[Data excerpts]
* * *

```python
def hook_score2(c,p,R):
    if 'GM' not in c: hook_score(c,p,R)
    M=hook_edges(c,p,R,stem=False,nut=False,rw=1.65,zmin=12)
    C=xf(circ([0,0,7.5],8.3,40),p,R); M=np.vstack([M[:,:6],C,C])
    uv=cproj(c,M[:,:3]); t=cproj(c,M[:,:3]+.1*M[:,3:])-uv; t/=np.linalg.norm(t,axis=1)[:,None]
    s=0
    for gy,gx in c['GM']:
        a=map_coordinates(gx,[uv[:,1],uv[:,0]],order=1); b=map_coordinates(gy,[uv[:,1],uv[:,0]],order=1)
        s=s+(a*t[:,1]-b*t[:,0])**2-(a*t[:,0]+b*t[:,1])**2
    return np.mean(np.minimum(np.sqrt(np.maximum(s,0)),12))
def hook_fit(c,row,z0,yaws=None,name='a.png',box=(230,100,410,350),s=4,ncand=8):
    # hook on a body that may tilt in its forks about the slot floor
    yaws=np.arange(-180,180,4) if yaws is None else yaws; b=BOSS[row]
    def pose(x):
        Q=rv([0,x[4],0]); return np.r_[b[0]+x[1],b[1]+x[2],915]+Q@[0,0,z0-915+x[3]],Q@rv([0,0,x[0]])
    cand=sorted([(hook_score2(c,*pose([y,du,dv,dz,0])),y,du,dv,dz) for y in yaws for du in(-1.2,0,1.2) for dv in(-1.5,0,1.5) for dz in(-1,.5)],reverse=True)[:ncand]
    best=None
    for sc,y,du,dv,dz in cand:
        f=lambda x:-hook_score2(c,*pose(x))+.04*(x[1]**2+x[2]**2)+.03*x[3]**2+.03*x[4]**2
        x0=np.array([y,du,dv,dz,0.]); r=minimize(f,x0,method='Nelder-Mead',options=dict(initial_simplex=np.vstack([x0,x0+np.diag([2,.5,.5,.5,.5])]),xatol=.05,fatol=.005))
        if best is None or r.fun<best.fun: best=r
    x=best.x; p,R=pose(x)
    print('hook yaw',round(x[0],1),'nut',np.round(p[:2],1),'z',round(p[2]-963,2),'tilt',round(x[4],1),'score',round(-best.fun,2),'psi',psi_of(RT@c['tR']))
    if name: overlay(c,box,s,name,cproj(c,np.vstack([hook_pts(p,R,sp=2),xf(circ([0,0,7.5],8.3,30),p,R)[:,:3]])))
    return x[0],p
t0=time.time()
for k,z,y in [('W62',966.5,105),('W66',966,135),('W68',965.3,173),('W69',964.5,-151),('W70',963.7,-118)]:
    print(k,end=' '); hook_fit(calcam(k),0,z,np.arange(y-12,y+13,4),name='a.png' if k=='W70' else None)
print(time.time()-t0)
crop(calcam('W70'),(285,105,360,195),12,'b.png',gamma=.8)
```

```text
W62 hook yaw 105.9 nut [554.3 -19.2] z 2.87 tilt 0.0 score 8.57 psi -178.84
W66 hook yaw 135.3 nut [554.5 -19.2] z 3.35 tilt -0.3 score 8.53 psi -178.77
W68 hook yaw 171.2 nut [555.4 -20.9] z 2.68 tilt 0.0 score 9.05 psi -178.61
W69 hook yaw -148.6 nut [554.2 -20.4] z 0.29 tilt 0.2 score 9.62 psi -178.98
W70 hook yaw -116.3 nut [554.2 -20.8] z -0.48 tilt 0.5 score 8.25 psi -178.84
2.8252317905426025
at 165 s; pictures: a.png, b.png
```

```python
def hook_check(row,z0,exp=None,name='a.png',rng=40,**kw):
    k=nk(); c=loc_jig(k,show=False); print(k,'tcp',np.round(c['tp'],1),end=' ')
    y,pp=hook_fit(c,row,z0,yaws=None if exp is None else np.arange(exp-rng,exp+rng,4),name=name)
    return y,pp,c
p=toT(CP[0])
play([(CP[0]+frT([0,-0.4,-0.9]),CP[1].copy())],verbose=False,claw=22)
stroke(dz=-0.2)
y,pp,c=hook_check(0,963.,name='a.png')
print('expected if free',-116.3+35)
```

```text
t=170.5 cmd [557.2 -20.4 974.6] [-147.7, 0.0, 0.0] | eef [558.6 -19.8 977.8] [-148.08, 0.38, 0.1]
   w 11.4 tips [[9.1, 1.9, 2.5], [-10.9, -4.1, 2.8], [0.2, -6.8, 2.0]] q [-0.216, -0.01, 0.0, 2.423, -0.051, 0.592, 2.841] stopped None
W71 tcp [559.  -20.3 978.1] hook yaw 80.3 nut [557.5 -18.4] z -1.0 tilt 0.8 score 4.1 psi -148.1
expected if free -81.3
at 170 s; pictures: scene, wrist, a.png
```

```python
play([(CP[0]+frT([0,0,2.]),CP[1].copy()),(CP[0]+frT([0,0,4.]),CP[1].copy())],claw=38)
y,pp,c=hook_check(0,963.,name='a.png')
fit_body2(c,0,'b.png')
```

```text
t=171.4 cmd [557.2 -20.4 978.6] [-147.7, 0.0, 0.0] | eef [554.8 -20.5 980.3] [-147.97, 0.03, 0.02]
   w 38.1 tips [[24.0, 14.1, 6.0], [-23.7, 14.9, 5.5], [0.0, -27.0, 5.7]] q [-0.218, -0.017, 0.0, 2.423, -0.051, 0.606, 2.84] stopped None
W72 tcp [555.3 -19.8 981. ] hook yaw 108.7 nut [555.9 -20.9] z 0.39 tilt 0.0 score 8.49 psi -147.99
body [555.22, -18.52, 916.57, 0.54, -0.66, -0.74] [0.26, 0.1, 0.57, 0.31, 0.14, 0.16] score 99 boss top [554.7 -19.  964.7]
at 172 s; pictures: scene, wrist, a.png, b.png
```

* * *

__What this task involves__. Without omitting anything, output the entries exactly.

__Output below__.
```python
def hook_score2(c,p,R):
    if 'GM' not in c: hook_score(c,p,R)
    M=hook_edges(c,p,R,stem=False,nut=False,rw=1.65,zmin=12)
    C=xf(circ([0,0,7.5],8.3,40),p,R); M=np.vstack([M[:,:6],C,C])
    uv=cproj(c,M[:,:3]); t=cproj(c,M[:,:3]+.1*M[:,3:])-uv; t/=np.linalg.norm(t,axis=1)[:,None]
    s=0
    for gy,gx in c['GM']:
        a=map_coordinates(gx,[uv[:,1],uv[:,0]],order=1); b=map_coordinates(gy,[uv[:,1],uv[:,0]],order=1)
        s=s+(a*t[:,1]-b*t[:,0])**2-(a*t[:,0]+b*t[:,1])**2
    return np.mean(np.minimum(np.sqrt(np.maximum(s,0)),12))
def hook_fit(c,row,z0,yaws=None,name='a.png',box=(230,100,410,350),s=4,ncand=8):
    # hook on a body that may tilt in its forks about the slot floor
    yaws=np.arange(-180,180,4) if yaws is None else yaws; b=BOSS[row]
    def pose(x):
        Q=rv([0,x[4],0]); return np.r_[b[0]+x[1],b[1]+x[2],915]+Q@[0,0,z0-915+x[3]],Q@rv([0,0,x[0]])
    cand=sorted([(hook_score2(c,*pose([y,du,dv,dz,0])),y,du,dv,dz) for y in yaws for du in(-1.2,0,1.2) for dv in(-1.5,0,1.5) for dz in(-1,.5)],reverse=True)[:ncand]
    best=None
    for sc,y,du,dv,dz in cand:
        f=lambda x:-hook_score2(c,*pose(x))+.04*(x[1]**2+x[2]**2)+.03*x[3]**2+.03*x[4]**2
        x0=np.array([y,du,dv,dz,0.]); r=minimize(f,x0,method='Nelder-Mead',options=dict(initial_simplex=np.vstack([x0,x0+np.diag([2,.5,.5,.5,.5])]),xatol=.05,fatol=.005))
        if best is None or r.fun<best.fun: best=r
    x=best.x; p,R=pose(x)
    print('hook yaw',round(x[0],1),'nut',np.round(p[:2],1),'z',round(p[2]-963,2),'tilt',round(x[4],1),'score',round(-best.fun,2),'psi',psi_of(RT@c['tR']))
    if name: overlay(c,box,s,name,cproj(c,np.vstack([hook_pts(p,R,sp=2),xf(circ([0,0,7.5],8.3,30),p,R)[:,:3]])))
    return x[0],p
t0=time.time()
for k,z,y in [('W62',966.5,105),('W66',966,135),('W68',965.3,173),('W69',964.5,-151),('W70',963.7,-118)]:
    print(k,end=' '); hook_fit(calcam(k),0,z,np.arange(y-12,y+13,4),name='a.png' if k=='W70' else None)
print(time.time()-t0)
crop(calcam('W70'),(285,105,360,195),12,'b.png',gamma=.8)
```

```text
W62 hook yaw 105.9 nut [554.3 -19.2] z 2.87 tilt 0.0 score 8.57 psi -178.84
W66 hook yaw 135.3 nut [554.5 -19.2] z 3.35 tilt -0.3 score 8.53 psi -178.77
W68 hook yaw 171.2 nut [555.4 -20.9] z 2.68 tilt 0.0 score 9.05 psi -178.61
W69 hook yaw -148.6 nut [554.2 -20.4] z 0.29 tilt 0.2 score 9.62 psi -178.98
W70 hook yaw -116.3 nut [554.2 -20.8] z -0.48 tilt 0.5 score 8.25 psi -178.84
2.8252317905426025
at 165 s; pictures: a.png, b.png
```

```python
def hook_check(row,z0,exp=None,name='a.png',rng=40,**kw):
    k=nk(); c=loc_jig(k,show=False); print(k,'tcp',np.round(c['tp'],1),end=' ')
    y,pp=hook_fit(c,row,z0,yaws=None if exp is None else np.arange(exp-rng,exp+rng,4),name=name)
    return y,pp,c
p=toT(CP[0])
play([(CP[0]+frT([0,-0.4,-0.9]),CP[1].copy())],verbose=False,claw=22)
stroke(dz=-0.2)
y,pp,c=hook_check(0,963.,name='a.png')
print('expected if free',-116.3+35)
```

```text
t=170.5 cmd [557.2 -20.4 974.6] [-147.7, 0.0, 0.0] | eef [558.6 -19.8 977.8] [-148.08, 0.38, 0.1]
   w 11.4 tips [[9.1, 1.9, 2.5], [-10.9, -4.1, 2.8], [0.2, -6.8, 2.0]] q [-0.216, -0.01, 0.0, 2.423, -0.051, 0.592, 2.841] stopped None
W71 tcp [559.  -20.3 978.1] hook yaw 80.3 nut [557.5 -18.4] z -1.0 tilt 0.8 score 4.1 psi -148.1
expected if free -81.3
at 170 s; pictures: scene, wrist, a.png
```

```python
play([(CP[0]+frT([0,0,2.]),CP[1].copy()),(CP[0]+frT([0,0,4.]),CP[1].copy())],claw=38)
y,pp,c=hook_check(0,963.,name='a.png')
fit_body2(c,0,'b.png')
```

```text
t=171.4 cmd [557.2 -20.4 978.6] [-147.7, 0.0, 0.0] | eef [554.8 -20.5 980.3] [-147.97, 0.03, 0.02]
   w 38.1 tips [[24.0, 14.1, 6.0], [-23.7, 14.9, 5.5], [0.0, -27.0, 5.7]] q [-0.218, -0.017, 0.0, 2.423, -0.051, 0.606, 2.84] stopped None
W72 tcp [555.3 -19.8 981. ] hook yaw 108.7 nut [555.9 -20.9] z 0.39 tilt 0.0 score 8.49 psi -147.99
body [555.22, -18.52, 916.57, 0.54, -0.66, -0.74] [0.26, 0.1, 0.57, 0.31, 0.14, 0.16] score 99 boss top [554.7 -19.  964.7]
at 172 s; pictures: scene, wrist, a.png, b.png
```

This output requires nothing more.